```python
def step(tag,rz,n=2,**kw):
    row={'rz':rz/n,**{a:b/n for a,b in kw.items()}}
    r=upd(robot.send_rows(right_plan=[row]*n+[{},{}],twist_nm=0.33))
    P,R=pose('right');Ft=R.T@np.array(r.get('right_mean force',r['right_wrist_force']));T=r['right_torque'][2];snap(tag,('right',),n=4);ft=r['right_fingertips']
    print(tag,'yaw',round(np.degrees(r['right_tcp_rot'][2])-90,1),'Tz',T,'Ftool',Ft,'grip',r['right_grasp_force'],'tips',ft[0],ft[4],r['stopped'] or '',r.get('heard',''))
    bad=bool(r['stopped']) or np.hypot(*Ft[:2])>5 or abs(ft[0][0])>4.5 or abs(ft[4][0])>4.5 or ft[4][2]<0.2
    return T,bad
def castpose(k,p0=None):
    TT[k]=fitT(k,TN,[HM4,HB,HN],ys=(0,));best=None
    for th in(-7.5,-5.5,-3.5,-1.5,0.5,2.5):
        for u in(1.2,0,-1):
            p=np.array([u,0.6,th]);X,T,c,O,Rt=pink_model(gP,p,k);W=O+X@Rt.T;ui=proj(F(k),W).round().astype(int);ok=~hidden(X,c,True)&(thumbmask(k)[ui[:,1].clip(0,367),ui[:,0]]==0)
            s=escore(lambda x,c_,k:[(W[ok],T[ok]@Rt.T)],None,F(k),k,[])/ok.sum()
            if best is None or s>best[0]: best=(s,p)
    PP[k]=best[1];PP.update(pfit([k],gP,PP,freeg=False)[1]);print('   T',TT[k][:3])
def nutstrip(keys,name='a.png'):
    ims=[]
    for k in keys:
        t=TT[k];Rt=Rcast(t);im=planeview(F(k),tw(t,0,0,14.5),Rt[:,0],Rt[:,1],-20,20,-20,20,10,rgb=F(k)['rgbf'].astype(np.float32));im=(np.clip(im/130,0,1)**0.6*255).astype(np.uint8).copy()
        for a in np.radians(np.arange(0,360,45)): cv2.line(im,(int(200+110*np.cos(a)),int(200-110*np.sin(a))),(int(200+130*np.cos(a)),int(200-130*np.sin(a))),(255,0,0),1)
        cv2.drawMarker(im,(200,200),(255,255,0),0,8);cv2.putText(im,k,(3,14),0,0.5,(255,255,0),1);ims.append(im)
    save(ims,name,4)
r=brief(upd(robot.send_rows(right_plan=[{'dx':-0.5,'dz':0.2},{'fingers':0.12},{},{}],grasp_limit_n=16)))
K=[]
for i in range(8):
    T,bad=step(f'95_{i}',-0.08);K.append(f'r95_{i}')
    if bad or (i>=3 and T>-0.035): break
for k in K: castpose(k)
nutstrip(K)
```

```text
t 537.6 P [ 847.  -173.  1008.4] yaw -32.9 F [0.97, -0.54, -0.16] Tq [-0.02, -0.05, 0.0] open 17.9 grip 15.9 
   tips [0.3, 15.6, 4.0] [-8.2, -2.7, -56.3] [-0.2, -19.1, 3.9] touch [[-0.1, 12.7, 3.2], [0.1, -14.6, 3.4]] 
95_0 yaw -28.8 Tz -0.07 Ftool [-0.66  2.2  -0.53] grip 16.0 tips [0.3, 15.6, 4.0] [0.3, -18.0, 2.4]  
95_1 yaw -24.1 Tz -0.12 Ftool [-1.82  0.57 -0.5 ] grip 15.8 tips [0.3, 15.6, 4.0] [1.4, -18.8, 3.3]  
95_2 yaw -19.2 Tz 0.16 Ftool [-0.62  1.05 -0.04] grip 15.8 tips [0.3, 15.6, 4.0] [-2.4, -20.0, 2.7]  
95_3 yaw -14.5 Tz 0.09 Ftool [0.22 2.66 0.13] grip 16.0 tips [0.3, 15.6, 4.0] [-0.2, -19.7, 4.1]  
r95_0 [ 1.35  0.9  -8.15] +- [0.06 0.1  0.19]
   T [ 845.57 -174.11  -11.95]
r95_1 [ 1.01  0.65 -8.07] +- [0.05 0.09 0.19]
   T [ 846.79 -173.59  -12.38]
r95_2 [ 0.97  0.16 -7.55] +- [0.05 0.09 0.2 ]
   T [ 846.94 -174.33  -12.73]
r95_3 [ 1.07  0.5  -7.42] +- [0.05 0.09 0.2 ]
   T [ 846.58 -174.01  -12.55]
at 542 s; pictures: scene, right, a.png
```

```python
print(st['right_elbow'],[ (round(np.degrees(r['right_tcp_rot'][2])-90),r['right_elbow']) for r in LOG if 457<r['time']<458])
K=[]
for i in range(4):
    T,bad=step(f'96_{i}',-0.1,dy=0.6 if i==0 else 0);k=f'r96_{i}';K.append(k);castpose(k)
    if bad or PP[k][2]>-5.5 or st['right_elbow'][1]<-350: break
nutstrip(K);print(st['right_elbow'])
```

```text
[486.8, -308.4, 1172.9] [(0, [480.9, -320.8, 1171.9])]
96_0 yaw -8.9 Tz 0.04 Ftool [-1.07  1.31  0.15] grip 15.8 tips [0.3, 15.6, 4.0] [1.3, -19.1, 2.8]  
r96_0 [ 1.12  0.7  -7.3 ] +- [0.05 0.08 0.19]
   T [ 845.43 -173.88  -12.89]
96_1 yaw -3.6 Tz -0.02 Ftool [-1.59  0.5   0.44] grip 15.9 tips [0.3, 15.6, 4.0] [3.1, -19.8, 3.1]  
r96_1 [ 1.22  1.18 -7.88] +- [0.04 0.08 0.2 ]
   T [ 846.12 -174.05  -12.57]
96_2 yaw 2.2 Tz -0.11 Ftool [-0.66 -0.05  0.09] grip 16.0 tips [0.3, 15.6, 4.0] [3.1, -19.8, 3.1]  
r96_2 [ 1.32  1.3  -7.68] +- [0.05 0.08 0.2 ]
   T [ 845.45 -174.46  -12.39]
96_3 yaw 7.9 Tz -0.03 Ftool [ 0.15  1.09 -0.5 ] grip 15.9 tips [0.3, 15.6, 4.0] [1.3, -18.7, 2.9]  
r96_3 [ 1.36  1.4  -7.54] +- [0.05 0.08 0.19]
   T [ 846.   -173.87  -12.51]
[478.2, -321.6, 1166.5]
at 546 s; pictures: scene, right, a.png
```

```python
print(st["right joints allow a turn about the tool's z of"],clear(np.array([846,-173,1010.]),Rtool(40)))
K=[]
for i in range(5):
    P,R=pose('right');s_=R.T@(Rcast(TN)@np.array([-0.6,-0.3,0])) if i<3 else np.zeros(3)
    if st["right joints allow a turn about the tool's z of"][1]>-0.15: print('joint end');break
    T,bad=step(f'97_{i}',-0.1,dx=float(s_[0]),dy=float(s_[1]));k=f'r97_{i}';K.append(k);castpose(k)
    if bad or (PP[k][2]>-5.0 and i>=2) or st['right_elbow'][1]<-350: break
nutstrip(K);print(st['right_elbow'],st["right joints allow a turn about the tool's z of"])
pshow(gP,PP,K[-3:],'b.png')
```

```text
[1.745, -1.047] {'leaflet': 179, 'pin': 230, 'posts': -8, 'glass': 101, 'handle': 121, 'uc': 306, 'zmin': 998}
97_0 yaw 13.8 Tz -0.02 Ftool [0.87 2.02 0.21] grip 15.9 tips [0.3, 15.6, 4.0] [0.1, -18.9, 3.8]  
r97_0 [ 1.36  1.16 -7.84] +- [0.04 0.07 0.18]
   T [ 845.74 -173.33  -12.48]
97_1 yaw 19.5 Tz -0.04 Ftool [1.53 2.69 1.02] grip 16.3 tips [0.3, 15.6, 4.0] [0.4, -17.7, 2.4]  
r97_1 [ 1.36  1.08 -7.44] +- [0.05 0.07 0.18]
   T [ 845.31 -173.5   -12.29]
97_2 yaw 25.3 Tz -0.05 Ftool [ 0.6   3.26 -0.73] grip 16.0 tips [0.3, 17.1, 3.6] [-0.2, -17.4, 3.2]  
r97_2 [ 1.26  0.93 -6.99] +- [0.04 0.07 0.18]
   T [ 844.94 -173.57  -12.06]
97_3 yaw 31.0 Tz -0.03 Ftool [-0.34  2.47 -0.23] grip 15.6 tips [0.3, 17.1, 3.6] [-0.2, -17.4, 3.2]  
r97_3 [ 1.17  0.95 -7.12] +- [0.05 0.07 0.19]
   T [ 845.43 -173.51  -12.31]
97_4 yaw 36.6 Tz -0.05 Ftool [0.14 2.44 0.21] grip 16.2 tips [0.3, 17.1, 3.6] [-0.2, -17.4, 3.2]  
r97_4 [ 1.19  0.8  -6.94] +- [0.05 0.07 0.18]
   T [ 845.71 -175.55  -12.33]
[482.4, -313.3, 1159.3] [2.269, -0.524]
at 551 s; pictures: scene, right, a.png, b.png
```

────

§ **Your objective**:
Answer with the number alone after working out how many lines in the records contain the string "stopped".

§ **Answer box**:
2